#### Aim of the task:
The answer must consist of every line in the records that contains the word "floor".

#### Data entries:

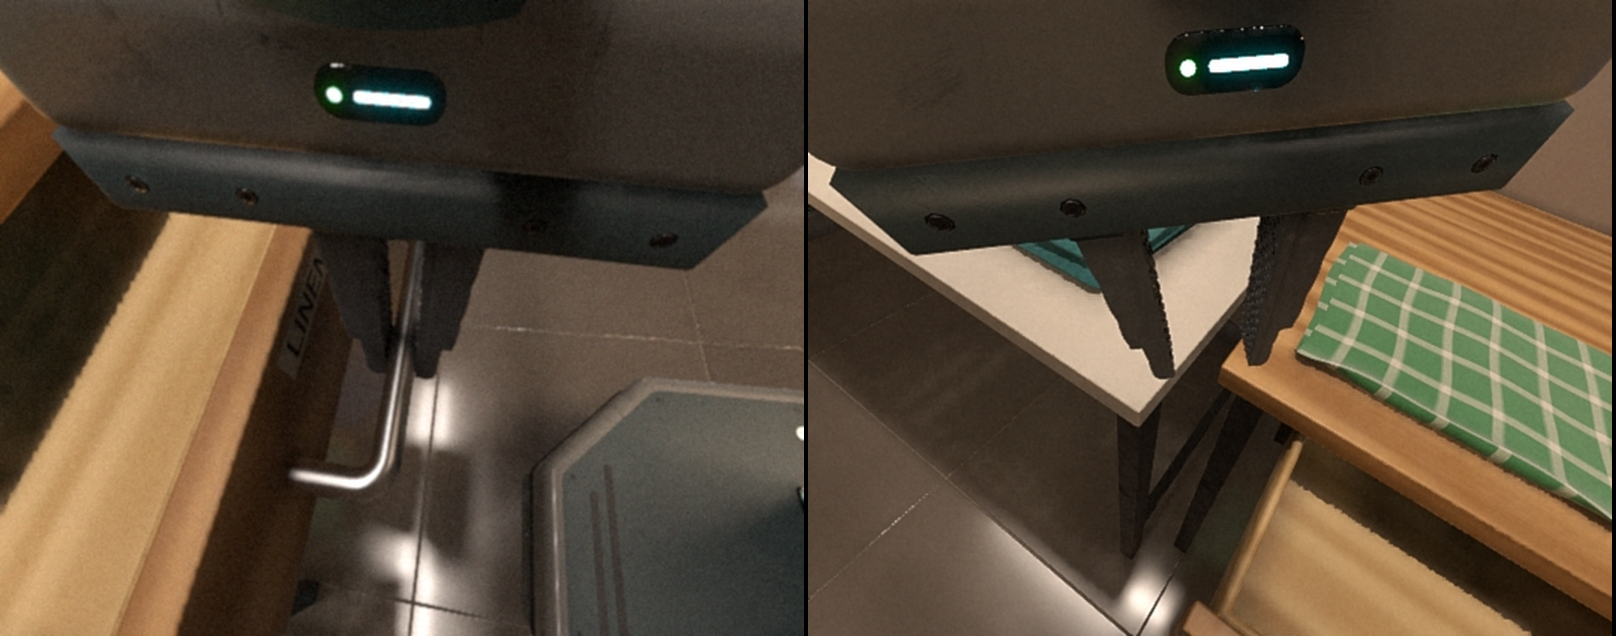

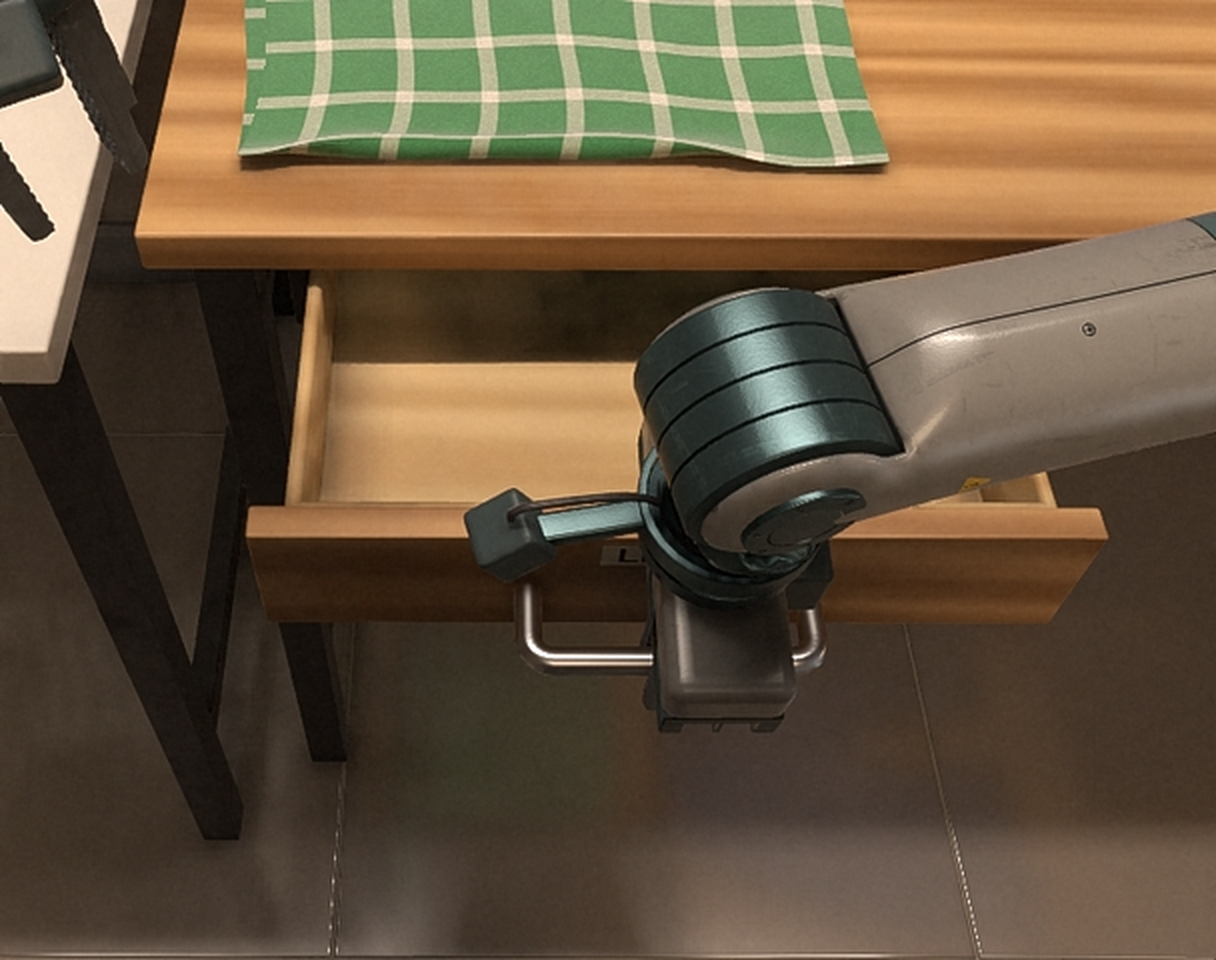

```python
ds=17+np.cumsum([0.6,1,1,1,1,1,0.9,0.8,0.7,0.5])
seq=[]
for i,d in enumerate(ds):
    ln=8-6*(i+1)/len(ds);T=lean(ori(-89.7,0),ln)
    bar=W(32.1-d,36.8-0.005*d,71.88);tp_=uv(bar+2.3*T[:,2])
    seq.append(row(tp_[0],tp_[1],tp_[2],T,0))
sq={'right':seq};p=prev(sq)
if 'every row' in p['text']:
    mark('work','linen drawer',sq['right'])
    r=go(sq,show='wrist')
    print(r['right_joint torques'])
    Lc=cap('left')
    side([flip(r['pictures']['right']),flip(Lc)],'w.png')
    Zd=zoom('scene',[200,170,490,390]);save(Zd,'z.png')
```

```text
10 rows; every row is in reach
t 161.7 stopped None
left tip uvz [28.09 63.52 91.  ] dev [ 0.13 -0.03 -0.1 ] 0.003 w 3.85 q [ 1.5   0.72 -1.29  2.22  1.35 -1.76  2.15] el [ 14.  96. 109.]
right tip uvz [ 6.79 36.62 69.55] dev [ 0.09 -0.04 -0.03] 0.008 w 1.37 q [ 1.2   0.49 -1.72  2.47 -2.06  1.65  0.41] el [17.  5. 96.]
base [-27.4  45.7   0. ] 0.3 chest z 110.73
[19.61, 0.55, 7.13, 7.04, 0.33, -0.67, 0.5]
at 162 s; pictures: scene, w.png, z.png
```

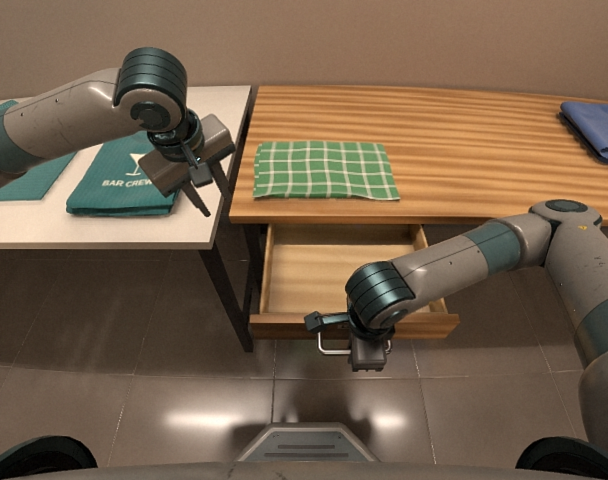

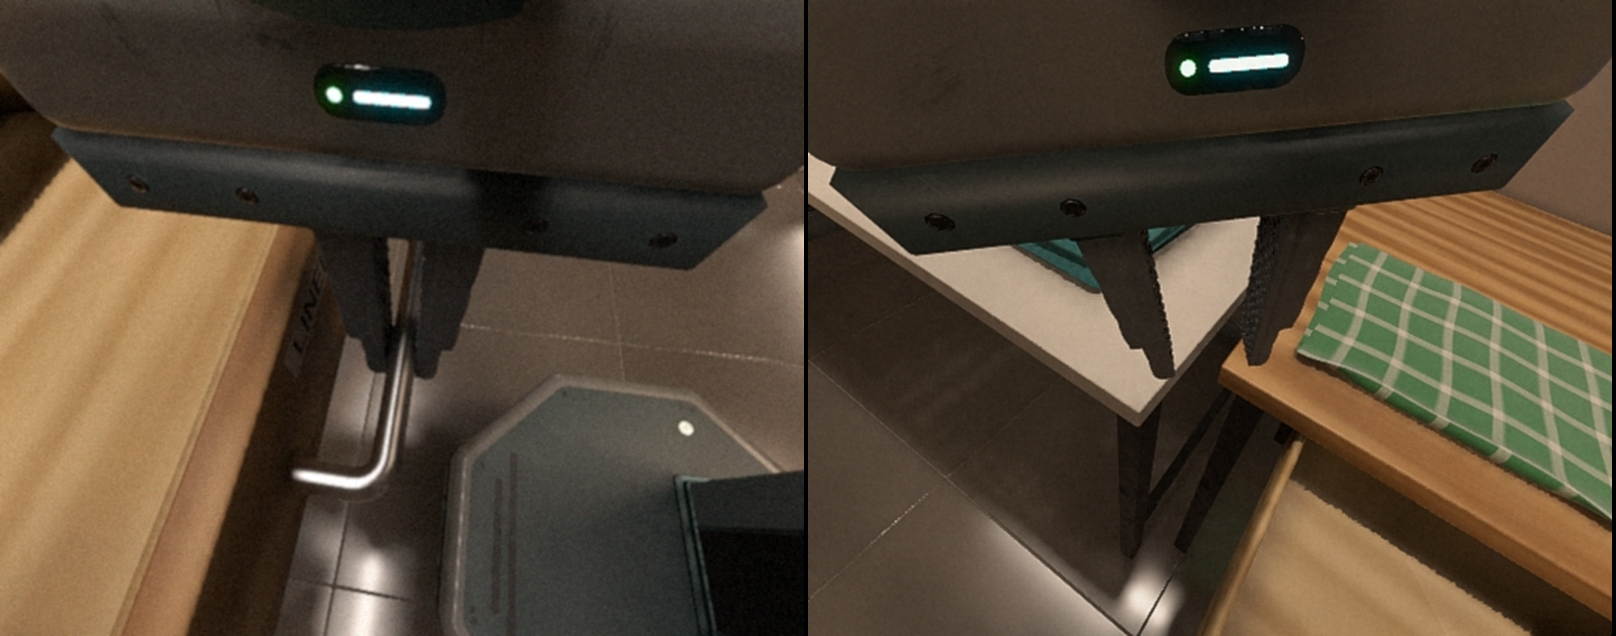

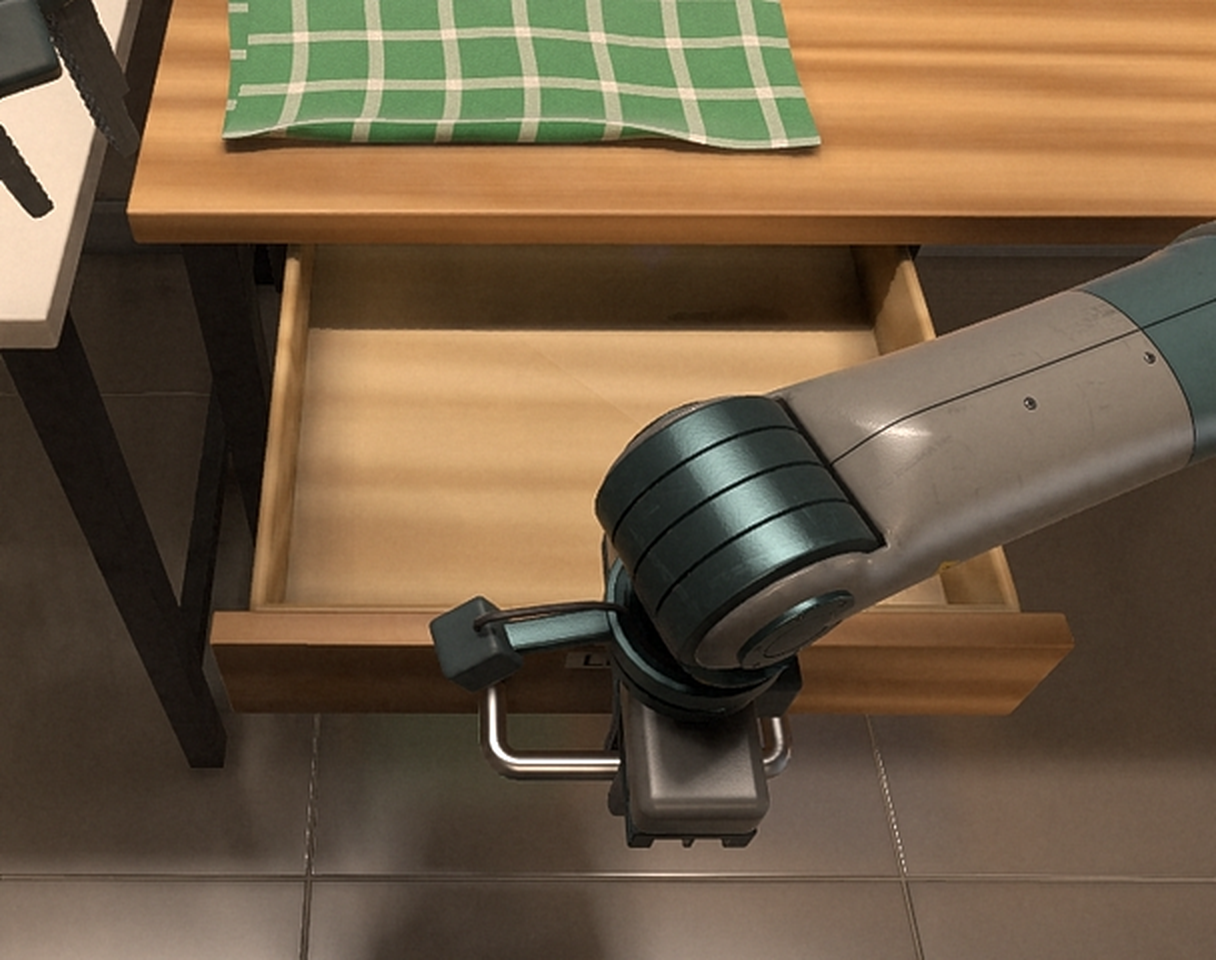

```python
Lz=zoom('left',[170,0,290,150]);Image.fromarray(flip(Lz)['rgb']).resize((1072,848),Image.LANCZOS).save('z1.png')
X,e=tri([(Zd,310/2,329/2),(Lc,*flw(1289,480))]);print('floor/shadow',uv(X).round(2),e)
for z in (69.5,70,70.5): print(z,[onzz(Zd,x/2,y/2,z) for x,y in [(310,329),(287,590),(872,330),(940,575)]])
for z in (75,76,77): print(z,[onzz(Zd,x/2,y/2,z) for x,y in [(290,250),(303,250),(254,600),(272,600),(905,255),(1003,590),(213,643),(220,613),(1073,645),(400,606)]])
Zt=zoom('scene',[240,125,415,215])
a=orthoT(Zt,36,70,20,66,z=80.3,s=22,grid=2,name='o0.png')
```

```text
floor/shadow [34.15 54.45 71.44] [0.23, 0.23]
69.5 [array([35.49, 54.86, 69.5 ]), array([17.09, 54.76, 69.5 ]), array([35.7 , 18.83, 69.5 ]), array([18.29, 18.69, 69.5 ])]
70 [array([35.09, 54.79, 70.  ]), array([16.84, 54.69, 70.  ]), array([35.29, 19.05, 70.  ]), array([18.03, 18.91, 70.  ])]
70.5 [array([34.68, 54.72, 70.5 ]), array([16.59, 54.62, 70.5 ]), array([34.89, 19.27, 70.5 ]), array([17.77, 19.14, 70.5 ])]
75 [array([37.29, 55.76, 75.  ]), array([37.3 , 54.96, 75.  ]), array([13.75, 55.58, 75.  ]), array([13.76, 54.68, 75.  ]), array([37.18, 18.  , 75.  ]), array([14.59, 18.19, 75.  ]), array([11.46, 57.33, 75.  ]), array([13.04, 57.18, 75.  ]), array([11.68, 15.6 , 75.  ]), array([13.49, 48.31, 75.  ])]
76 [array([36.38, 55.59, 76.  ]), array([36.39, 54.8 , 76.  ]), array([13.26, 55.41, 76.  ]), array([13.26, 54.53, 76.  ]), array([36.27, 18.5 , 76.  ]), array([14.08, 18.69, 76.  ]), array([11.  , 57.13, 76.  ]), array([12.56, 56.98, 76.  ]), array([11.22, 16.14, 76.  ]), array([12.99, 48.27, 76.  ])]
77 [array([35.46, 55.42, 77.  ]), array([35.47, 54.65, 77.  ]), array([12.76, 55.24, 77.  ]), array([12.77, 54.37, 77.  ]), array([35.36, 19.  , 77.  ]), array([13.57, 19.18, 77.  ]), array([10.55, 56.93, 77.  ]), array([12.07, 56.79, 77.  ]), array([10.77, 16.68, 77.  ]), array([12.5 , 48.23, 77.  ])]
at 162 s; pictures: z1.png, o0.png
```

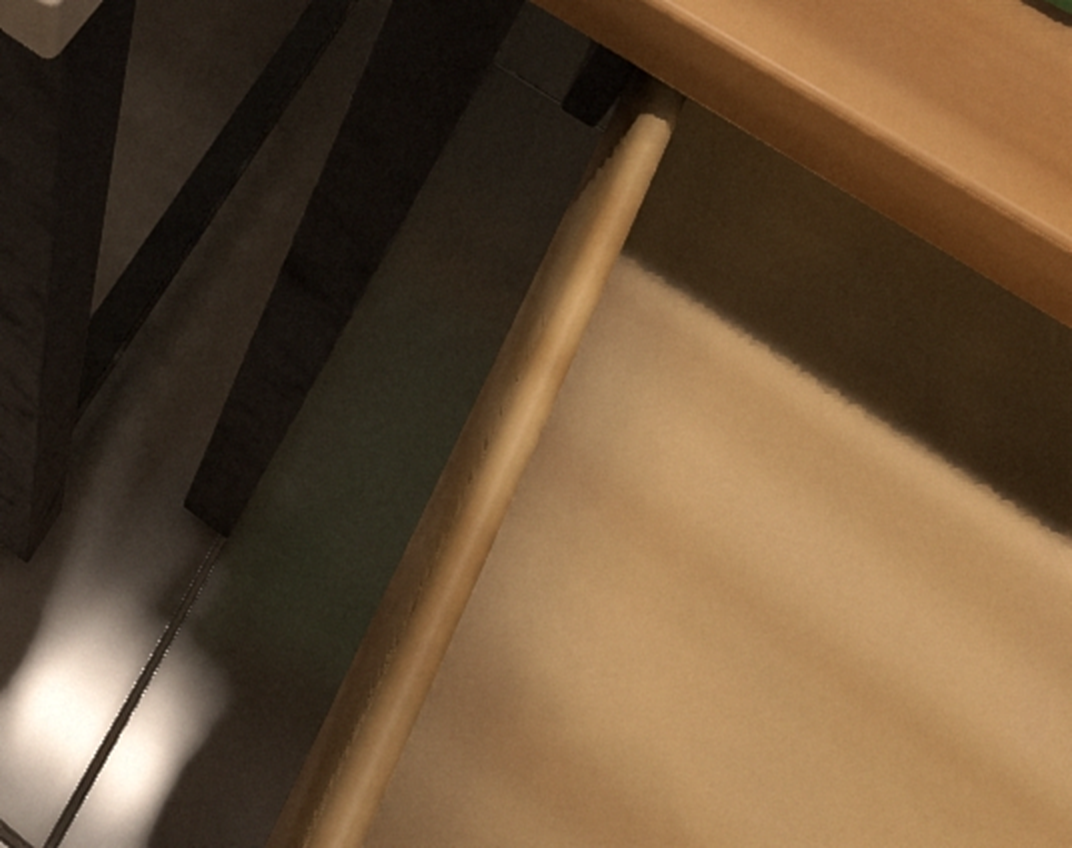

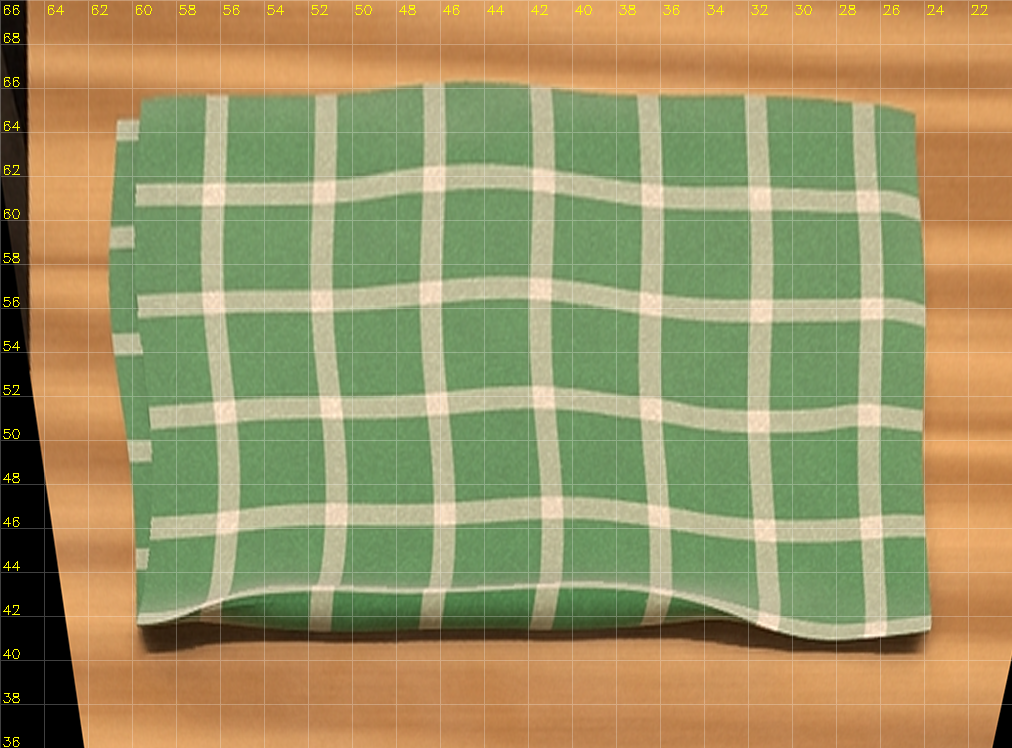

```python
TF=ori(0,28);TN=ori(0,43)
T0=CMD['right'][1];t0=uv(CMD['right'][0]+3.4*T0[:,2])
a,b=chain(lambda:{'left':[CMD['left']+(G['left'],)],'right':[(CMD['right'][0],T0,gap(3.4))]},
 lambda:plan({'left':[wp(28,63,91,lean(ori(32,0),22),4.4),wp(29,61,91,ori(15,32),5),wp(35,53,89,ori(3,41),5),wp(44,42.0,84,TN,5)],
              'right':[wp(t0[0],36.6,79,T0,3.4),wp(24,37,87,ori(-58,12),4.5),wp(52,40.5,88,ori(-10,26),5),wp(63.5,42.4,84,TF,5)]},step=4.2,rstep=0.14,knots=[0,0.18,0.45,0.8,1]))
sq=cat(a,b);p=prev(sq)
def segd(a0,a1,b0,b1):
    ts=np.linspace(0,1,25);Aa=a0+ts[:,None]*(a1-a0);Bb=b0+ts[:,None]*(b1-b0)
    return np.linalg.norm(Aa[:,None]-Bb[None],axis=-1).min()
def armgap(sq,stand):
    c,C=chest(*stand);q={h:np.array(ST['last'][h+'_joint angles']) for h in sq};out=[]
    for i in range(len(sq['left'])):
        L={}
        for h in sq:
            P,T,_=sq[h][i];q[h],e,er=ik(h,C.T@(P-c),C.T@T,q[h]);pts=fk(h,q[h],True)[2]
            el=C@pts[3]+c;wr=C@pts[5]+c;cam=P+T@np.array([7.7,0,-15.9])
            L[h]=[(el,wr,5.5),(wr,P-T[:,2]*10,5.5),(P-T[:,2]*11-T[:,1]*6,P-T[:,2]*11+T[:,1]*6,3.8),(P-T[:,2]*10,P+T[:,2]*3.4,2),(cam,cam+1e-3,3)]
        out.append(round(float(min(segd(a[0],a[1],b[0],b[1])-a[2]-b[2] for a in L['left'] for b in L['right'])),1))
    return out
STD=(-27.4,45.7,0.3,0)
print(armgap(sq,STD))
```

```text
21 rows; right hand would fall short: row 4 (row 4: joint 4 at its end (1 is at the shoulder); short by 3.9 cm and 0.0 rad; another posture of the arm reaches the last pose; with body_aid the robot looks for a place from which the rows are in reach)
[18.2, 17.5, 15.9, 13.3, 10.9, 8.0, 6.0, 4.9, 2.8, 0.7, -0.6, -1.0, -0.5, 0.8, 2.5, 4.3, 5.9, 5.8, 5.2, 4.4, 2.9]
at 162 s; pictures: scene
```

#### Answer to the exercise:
X,e=tri([(Zd,310/2,329/2),(Lc,*flw(1289,480))]);print('floor/shadow',uv(X).round(2),e)
floor/shadow [34.15 54.45 71.44] [0.23, 0.23]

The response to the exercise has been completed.